Moving averages are some of the most commonly used indicators in trading. They smooth out a price series and help identify trends and reversals by showing what price is doing on average.
There are various moving averages, all based on different periods. The two most common types are exponential and straightforward:
Moving averages made easy
A moving average can be considered an average (hence the name) that “moves”. It calculates the average closing price over a certain period.
For example, let’s use a five-day moving average which means it takes the closing prices for the last five days and finds their average.
It will produce an updated line and follow prices up and down. Because it is an average, it will be less sensitive to single data points.
A simple moving average calculates the simple average of a series of numbers over a given period.
A 5-day simple moving average means calculating the sum of the five most recent days and dividing by five. Calculating this daily gives you an image like the one below:
The red line shows what price was doing on average for each day, and so we can see how price acts on its own and changes as time progresses.
It is worth noting that although they may seem similar, simple moving averages react more quickly than exponential ones.
They are often used in trading software to give immediate signals, whereas exponential averages usually take longer to “trigger” (give a buy or sell signal).
Exponential moving averages respond more quickly to recent prices than simple moving averages, which is why traders generally use them.
Exponential moving averages are calculated differently. Instead of summing the last n days then dividing, you take an amount from the oldest data point within your time range and divide it by a certain “smoothing” number. Let’s use 25 as our smoothing number, in which case we would have:
We take four numbers for this example, so it is simply the sum of 5, 6, 7, 8 divided by 4. The way exponential averages work means that older data points matter less when calculating your average price. It makes them more responsive to price changes and means they lag.
Exponential averages are more sensitive to recent changes in price than simple ones. Because of this, traders often use them to get a quick idea of where the market is going rather than a slower yet more stable signal from a simple moving average.
In short
- Moving averages smooth a price series and show where security is trading on average.

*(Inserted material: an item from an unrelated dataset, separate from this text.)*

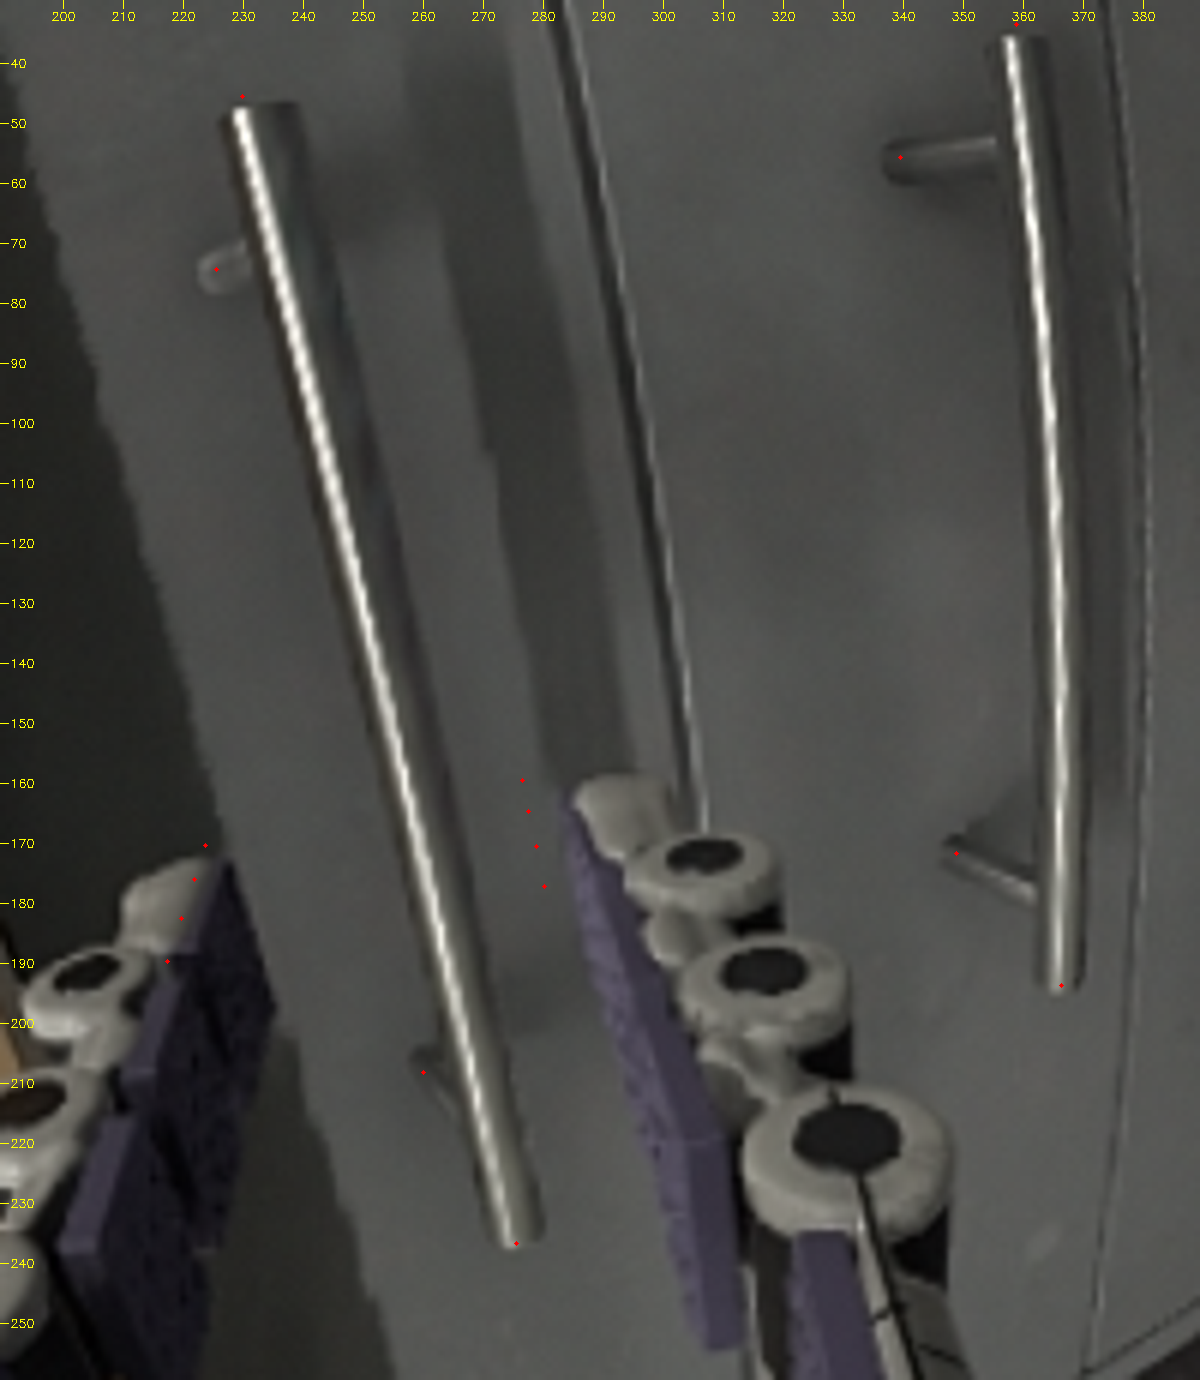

- There are several different moving averages, the most common being exponential and straightforward.
- Simple moving averages take the sum of past prices divided by the number of days in your time range. In contrast, exponential moving averages first compute n-1 (where n = period) then divide by a smoothing factor to relate more closely to recent prices.
- Although simple ones respond quickly, making them useful for active traders, exponential moving averages represent momentum over time better because older data points matter less when calculating an average price. Therefore, they are used more frequently by longer-term traders or researchers doing stock analysis.
- Moving averages are the most used indicators in trading. They smooth out a price series and help identify trends and reversals by showing what price is doing on average.
- There are several different moving averages, the most common being exponential and straightforward.
- Simple moving averages take the sum of past prices divided by the number of days in your time range. In contrast, exponential moving averages first compute n-1 (where n = period) then divide by a smoothing factor to relate more closely to recent prices.
- Although simple ones respond quickly, making them useful for active traders, exponential moving averages tend to represent momentum over time better because older data points matter less when calculating an average price.